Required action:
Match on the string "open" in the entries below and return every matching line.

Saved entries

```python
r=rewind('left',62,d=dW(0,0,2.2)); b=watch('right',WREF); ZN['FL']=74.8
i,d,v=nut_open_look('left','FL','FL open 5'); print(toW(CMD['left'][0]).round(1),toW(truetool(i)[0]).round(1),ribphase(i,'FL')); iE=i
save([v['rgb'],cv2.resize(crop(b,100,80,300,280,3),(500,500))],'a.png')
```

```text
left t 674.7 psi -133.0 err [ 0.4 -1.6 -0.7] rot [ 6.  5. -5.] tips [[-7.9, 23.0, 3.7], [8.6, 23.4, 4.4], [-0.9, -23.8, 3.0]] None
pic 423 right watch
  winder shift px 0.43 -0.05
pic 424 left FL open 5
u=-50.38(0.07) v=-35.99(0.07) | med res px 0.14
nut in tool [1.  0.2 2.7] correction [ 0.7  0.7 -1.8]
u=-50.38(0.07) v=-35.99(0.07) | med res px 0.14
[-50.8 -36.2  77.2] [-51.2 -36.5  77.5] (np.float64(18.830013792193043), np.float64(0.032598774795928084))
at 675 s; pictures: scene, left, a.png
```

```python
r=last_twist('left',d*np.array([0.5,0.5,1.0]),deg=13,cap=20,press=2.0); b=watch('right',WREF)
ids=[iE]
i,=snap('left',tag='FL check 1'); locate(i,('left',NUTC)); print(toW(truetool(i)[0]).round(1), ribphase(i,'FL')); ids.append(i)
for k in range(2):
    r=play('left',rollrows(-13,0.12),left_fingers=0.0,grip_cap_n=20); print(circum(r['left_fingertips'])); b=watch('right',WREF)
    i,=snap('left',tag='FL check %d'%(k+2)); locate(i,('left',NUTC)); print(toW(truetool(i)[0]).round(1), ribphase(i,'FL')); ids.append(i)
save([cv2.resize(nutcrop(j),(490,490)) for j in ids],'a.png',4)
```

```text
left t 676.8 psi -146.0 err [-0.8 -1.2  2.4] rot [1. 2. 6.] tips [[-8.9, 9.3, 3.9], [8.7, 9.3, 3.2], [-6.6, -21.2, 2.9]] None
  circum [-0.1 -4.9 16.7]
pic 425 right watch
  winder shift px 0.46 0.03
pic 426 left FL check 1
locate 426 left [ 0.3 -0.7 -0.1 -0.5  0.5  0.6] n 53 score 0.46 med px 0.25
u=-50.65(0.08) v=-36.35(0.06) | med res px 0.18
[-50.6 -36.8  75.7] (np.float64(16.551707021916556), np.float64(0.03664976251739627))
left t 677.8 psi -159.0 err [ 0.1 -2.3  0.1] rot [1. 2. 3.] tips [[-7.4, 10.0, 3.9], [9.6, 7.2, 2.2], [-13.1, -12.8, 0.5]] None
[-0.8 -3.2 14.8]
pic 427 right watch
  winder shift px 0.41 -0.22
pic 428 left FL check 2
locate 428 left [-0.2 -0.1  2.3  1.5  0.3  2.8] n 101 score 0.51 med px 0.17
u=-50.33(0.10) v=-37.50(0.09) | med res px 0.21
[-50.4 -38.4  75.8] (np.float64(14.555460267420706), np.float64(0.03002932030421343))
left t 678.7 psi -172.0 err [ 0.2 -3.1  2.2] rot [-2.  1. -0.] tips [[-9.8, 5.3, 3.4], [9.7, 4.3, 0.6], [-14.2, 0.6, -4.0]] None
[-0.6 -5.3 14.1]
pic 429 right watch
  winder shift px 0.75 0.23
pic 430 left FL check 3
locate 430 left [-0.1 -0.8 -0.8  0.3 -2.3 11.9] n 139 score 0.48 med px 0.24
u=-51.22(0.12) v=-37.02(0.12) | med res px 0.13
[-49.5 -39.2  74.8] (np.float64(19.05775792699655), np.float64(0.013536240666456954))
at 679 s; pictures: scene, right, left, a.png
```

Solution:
i,d,v=nut_open_look('left','FL','FL open 5'); print(toW(CMD['left'][0]).round(1),toW(truetool(i)[0]).round(1),ribphase(i,'FL')); iE=i
pic 424 left FL open 5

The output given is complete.